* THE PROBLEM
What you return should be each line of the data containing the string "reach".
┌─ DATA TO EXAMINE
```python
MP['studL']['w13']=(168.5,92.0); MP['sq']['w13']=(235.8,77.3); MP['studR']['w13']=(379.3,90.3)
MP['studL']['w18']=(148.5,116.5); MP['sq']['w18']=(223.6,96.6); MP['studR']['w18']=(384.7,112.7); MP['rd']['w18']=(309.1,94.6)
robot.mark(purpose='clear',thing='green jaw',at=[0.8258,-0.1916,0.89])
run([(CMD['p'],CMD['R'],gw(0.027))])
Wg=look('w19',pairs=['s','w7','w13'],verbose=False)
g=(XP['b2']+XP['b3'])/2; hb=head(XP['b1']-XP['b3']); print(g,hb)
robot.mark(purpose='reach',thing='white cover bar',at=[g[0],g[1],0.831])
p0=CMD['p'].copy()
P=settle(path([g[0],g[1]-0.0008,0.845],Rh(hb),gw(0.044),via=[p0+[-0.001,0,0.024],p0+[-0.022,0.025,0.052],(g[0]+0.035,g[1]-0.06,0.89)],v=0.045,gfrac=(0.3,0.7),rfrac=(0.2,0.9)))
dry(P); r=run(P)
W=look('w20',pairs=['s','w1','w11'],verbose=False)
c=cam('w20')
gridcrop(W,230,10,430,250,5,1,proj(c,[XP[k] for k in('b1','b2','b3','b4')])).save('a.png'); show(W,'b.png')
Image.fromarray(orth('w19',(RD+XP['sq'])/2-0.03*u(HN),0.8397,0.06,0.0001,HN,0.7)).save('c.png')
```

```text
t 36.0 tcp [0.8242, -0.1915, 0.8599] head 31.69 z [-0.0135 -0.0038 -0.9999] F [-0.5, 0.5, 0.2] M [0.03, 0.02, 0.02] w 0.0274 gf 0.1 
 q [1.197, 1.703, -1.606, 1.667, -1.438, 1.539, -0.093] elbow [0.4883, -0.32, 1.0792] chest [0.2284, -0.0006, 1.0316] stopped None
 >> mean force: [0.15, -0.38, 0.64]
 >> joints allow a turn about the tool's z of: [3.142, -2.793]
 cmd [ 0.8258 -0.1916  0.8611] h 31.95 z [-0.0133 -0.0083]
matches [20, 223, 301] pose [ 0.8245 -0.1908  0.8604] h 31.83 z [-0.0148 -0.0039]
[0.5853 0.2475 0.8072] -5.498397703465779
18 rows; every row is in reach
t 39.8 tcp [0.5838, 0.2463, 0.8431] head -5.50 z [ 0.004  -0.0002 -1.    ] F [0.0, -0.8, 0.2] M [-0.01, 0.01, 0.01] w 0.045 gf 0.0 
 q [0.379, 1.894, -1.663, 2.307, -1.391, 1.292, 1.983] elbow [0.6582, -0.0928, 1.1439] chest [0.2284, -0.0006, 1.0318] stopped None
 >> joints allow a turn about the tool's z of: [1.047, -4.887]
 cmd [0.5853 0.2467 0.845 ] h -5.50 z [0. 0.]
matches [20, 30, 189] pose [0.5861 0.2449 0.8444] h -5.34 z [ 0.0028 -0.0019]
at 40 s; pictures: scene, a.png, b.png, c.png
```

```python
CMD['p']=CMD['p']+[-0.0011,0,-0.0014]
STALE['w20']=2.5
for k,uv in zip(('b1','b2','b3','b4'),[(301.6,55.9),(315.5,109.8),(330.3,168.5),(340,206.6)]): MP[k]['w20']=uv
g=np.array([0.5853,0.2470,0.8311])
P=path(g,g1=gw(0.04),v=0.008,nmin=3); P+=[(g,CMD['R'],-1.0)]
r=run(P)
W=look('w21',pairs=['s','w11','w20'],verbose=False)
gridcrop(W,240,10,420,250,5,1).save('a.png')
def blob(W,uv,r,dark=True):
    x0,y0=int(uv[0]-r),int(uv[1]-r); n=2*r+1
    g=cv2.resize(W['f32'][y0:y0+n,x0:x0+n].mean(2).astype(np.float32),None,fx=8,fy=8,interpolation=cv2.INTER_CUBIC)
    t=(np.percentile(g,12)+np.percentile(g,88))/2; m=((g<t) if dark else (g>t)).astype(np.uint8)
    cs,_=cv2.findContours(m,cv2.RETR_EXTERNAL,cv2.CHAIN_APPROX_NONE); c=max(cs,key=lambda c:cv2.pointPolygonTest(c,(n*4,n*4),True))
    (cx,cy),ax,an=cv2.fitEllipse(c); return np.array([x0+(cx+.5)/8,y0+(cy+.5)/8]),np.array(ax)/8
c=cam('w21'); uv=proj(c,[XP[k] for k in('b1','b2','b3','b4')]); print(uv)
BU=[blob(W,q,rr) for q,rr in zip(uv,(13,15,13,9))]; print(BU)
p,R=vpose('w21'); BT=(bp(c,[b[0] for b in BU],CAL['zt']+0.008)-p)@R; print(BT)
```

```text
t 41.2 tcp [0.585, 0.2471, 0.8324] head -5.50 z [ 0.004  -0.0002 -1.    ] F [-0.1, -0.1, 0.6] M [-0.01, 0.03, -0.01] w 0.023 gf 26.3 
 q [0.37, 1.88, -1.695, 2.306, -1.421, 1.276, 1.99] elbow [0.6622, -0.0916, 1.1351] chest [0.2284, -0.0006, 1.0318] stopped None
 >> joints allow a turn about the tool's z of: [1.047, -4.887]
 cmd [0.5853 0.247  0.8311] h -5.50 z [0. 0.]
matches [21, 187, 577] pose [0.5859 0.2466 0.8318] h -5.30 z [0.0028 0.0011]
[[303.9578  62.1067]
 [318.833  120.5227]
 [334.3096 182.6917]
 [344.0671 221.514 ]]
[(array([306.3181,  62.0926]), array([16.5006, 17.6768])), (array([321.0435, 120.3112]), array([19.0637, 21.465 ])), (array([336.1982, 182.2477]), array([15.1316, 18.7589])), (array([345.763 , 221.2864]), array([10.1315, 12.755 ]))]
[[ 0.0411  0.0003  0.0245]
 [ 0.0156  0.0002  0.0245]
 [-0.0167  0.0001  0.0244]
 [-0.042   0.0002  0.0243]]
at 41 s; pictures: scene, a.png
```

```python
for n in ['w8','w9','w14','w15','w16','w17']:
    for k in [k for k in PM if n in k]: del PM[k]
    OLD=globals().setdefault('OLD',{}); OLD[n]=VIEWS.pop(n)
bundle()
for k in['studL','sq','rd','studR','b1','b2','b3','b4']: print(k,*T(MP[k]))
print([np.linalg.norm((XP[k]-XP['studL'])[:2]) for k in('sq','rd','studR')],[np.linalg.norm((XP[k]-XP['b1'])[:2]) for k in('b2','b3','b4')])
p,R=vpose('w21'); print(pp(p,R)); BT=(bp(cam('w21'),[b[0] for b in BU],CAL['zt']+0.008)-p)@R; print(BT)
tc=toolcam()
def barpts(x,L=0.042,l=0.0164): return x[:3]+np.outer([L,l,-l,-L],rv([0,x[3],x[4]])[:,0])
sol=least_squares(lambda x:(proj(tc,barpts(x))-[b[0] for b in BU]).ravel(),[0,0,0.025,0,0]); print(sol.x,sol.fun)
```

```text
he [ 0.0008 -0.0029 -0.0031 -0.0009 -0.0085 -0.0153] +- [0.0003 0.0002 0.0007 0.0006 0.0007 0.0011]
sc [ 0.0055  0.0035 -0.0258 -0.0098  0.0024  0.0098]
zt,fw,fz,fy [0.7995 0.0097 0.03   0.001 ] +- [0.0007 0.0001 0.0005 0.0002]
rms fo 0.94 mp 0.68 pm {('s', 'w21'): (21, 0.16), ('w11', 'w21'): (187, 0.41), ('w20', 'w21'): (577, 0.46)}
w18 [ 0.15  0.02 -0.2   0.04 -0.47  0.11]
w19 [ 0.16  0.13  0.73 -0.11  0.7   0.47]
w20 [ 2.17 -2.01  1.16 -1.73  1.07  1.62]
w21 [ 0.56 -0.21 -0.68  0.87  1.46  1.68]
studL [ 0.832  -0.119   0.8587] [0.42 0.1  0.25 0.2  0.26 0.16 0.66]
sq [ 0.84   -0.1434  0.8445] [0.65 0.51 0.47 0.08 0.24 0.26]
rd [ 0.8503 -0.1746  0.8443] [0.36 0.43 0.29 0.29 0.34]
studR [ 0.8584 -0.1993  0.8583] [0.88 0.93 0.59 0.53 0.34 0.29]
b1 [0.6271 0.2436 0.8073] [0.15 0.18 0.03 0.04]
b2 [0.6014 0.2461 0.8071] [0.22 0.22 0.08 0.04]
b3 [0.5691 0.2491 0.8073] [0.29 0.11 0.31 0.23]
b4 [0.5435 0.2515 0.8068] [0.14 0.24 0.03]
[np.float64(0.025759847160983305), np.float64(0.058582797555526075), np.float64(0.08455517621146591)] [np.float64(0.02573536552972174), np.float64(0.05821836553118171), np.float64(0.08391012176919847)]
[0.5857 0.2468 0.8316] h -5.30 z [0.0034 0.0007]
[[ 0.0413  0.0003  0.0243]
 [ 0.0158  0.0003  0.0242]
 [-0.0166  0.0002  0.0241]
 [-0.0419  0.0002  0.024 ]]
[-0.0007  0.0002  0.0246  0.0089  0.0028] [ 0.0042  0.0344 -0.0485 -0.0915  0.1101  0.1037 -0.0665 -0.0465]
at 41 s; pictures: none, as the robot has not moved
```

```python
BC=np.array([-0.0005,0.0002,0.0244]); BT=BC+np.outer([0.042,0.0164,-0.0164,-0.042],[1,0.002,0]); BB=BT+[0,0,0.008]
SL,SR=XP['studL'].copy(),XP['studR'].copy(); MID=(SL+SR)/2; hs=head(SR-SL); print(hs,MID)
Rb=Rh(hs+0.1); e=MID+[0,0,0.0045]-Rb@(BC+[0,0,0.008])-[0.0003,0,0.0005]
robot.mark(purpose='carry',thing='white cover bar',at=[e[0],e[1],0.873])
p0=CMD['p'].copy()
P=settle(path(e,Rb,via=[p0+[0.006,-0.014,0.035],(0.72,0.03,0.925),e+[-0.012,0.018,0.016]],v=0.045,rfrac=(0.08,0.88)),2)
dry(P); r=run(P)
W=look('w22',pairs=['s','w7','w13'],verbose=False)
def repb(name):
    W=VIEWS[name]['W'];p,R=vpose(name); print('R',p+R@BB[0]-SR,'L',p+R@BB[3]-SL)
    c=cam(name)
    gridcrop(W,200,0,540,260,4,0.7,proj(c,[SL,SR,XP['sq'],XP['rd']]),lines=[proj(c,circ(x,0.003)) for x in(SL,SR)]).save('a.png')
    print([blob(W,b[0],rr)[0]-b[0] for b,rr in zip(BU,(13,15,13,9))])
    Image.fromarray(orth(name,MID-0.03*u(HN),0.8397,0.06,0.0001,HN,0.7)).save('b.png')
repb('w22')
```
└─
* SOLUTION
robot.mark(purpose='reach',thing='white cover bar',at=[g[0],g[1],0.831])
18 rows; every row is in reach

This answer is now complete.